Выбрать главу

Мы пили малагу, по вкусу напоминающую изюм. Скептический агент был прав — этого местного колорита не могло хватить на целый вечер.

Мы уже поглядывали на выход, когда дверь отворилась и появился рослый грузный мужчина в мокром плаще, накинутом на смокинг. За ним вошли две коренастые девицы, у которых из-под пальто виднелись складки ярких юбок, и молоденький кудрявый паренек в ботинках на высоких каблуках. Девушки были похожи на цыганок. В ушах у них покачивались золотые кольца, шеи были покрыты многочисленными нитками бус. Музыканты покинули эстраду. Вновь прибывшие небрежно сбросили верхнюю одежду на стулья. Человек в смокинге, опершись о пианино, заговорил мягким, чуть хрипловатым голосом.

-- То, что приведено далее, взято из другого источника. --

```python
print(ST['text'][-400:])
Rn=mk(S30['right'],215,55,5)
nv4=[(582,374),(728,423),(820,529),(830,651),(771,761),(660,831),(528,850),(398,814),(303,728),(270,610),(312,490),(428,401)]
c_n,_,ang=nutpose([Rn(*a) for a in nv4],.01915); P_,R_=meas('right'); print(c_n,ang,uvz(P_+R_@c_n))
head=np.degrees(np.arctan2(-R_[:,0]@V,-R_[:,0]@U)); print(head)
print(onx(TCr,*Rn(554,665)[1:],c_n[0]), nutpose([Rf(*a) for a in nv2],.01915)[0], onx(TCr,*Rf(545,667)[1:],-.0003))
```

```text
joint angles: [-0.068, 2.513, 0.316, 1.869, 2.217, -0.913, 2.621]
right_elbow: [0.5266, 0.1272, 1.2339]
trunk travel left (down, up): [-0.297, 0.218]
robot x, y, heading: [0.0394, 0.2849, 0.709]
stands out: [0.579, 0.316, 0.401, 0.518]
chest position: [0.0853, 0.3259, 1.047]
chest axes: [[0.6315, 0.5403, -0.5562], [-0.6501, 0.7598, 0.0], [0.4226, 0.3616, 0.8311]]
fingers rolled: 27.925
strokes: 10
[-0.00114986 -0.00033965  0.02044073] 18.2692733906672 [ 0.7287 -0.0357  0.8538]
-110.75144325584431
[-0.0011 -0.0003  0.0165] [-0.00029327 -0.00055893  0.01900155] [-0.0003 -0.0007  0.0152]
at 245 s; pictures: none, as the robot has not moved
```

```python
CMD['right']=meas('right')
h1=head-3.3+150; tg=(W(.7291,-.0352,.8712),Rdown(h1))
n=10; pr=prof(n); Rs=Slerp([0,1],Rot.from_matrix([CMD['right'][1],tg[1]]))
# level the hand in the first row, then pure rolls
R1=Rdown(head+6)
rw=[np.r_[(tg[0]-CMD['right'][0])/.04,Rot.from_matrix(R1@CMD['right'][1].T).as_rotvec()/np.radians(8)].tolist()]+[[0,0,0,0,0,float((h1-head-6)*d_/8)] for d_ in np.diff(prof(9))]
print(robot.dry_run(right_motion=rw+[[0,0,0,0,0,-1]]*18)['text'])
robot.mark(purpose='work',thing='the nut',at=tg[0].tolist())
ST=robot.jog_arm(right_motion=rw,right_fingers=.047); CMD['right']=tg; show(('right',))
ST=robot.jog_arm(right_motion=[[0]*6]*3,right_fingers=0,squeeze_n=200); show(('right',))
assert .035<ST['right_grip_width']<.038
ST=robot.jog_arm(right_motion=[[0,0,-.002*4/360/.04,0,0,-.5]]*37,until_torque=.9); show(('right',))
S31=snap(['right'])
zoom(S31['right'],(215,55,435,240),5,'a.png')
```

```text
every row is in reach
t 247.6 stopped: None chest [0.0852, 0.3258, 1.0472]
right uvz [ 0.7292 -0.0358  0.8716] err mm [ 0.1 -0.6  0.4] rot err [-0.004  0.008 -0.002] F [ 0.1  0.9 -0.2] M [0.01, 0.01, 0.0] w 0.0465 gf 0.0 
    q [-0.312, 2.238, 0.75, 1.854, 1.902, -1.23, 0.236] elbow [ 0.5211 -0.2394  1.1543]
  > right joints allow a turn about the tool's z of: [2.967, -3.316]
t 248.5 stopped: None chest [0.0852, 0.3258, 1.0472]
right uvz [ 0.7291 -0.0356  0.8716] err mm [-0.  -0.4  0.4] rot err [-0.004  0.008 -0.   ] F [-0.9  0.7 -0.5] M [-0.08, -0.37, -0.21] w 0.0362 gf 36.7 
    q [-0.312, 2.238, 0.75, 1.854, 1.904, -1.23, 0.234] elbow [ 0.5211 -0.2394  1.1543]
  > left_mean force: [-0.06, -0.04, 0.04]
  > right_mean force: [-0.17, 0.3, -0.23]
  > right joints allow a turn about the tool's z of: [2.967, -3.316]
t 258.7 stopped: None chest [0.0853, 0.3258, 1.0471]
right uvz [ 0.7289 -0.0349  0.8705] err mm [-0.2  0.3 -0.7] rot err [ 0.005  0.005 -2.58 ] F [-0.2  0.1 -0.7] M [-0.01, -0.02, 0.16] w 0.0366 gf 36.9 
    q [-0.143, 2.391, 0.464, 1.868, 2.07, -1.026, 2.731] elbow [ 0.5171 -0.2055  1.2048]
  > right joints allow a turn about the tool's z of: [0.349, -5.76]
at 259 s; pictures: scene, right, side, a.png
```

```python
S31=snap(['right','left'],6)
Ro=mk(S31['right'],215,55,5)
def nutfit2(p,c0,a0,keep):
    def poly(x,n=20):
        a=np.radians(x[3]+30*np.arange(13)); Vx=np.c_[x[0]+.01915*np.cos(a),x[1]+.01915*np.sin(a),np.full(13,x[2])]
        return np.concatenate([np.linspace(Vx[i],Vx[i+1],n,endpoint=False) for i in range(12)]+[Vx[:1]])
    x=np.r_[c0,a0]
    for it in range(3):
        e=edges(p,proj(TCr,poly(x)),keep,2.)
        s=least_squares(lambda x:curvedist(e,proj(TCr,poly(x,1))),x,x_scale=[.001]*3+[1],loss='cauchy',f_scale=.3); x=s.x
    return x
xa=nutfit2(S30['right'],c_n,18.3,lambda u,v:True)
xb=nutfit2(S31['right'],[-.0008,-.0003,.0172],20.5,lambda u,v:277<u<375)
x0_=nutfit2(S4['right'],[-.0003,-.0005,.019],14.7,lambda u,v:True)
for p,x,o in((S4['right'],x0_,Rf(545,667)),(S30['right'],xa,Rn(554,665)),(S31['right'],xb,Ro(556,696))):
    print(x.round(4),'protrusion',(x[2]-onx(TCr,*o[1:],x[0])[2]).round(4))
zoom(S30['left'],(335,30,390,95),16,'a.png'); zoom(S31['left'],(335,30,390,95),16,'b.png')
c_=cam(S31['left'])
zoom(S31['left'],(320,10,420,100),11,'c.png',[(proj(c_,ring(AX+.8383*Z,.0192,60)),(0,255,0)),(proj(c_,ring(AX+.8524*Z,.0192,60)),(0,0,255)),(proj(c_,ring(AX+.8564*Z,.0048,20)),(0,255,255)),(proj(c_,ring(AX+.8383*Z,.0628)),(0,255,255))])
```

Произносимые им слова складывались в удивительные, неожиданные ритмы, но лишь когда он потянулся за лежащим на пианино тамбурином и несколько раз небрежно ударил по нему, я понял, что он поет. Постепенно голос его набирал силу. Временами он умолкал и потрясал бубном, так что медные тарелочки громко бренчали, а потом продолжал свой рассказ в другой тональности, то неожиданно ускоряя ритм, то снова растягивая мелодию. Мало-помалу эта мелодекламация окрасилась страстью, полной очаровательного лиризма и дикости. Она превращалась в песню, которая была одновременно высокохудожественной и построенной по старинным законам. Закончилась песня пианиссимо, исходящим из сдавленной гортани; тихий звук долго дрожал в воздухе, прежде чем окончательно замереть. Однако еще до того как эта едва слышная нота растаяла в воздухе, раздалось сухое щелканье кастаньет. Одна из девушек — рыжая, приземистая — появилась перед эстрадой, подняв кверху руки. Она танцевала медленно, откинув назад голову, а ее молодое нескладное тело двигалось, как на пружинах, идеально точно следуя ритму. Мужчина в смокинге взял гитару. Скупым позвякиваньем струн он намечал мелодию, а когда танцовщица замирала, словно изнемогая от постоянного напряжения сдерживаемых чувств, исполнял какой-то короткий куплет либо подгонял ее сердитым окриком.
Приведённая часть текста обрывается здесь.